How LinkedIn Makes Money

How LinkedIn Makes Money

Even though the success of this company was initially anticipated, LinkedIn has surprised everyone with its sustained growth since its inception. How it actually works and how it makes money remain the two most common questions people ask. In this BusinessZeal article, we'll not only tell you how it makes profits, but also the exact numbers.
BusinessZeal Staff
Some Success!
In September 2010, LinkedIn was ranked No. 10 in The Digital 100: The World's Most Valuable Startups list by the Business Insider.
Launched as a social networking site for professionals in 2003, LinkedIn started becoming a part of daily news right from its early days. The concept where socially connecting with people over a website was also going to help people professionally was novel and seemed rather beneficial. In 2006, it made profits for the first time. Almost 8 years after its inception, the company filed for an IPO (initial public offering); in approximately 4 months, it had already traded its first shares. A year before it was founded, it received an investment of USD 103 million. In the year 2011, LinkedIn earned USD 154.6 million counting just its advertising revenue; here, it surpassed Twitter, which made USD 139.5 million.
Now, we'll see why LinkedIn holds so much financial value.
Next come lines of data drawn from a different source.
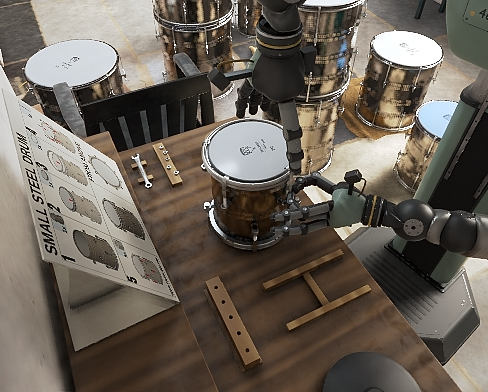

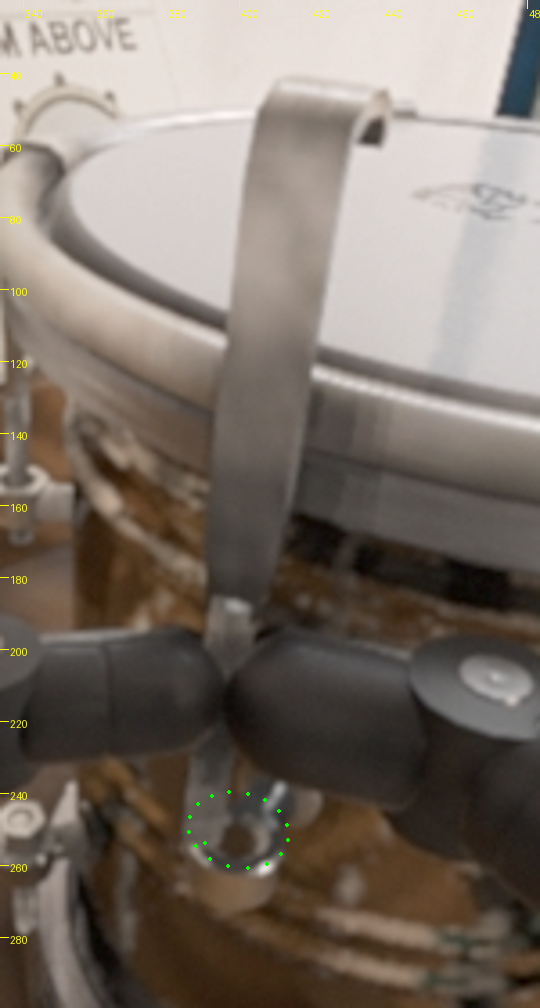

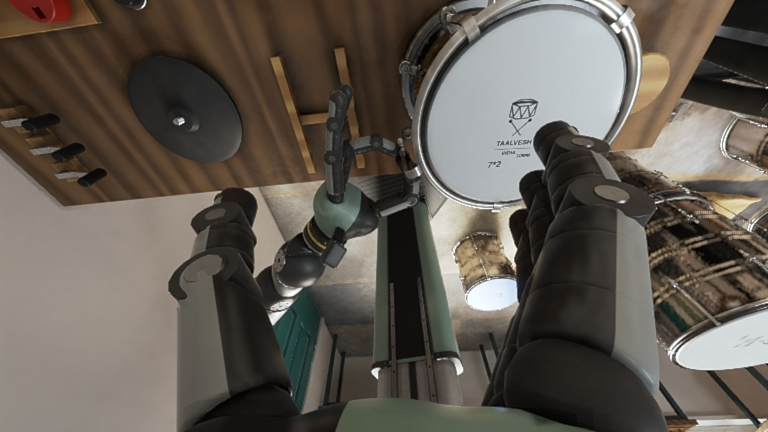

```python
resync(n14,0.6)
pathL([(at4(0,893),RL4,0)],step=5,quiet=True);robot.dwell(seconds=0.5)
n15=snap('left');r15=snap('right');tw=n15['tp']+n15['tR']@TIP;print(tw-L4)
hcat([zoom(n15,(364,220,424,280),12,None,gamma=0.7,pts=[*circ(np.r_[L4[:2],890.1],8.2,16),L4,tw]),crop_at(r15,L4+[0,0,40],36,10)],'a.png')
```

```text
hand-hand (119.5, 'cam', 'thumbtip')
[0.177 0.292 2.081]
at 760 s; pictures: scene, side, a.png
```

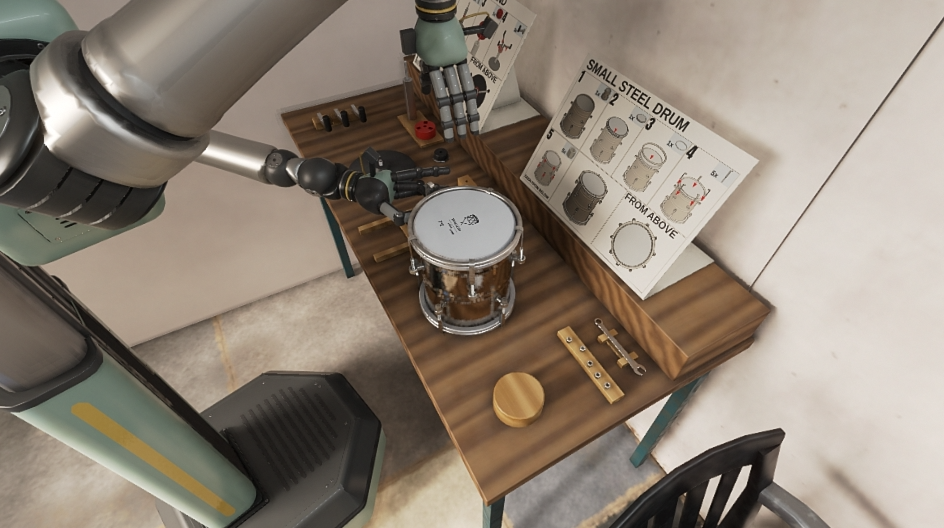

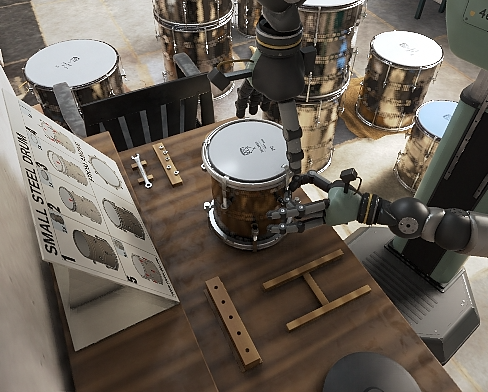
The first shares were traded under NYSE, with the symbol 'LNKD, the price of each share standing at USD 45. In its first day of trade, LinkedIn's shares rose 171% and closed at USD 94.25, 109% more than the IPO price. With such news coming out quickly and consistently, people wanted to invest immediately in what they saw as an opportunity. It is here that they wondered how LinkedIn makes money.
*All the figures mentioned in this article from here onwards are as per the Third Quarter 2013 Financial Results announced by LinkedIn
TALENT SOLUTIONS
The best change to recruiting that I've seen in my career.

Matthew Caldwell
Director, Talent Acquisition at Mozilla

Under the Talent Solutions header, recruiters and corporations pay for a range of services that help them to establish a profile, advertise, and explore the database of LinkedIn users and resumes. Basically, if a company pays for Talent Solutions, it can:
  • Establish its corporate page on LinkedIn.
  • Publish advertisements (pay per click) targeted to LinkedIn users who match required job profiles.
  • Get immediate access to LinkedIn's database of users and their resumes/portfolios.
Revenue: USD 224.7 million
Increase from Q3, 2012: 62%

MARKETING SOLUTIONS
Increased member growth and engagement helped drive strong financial results in the third quarter. ... We continue to deliver value to professionals through investment in core products and strategic initiatives such as mobile, students, and the professional publishing platform.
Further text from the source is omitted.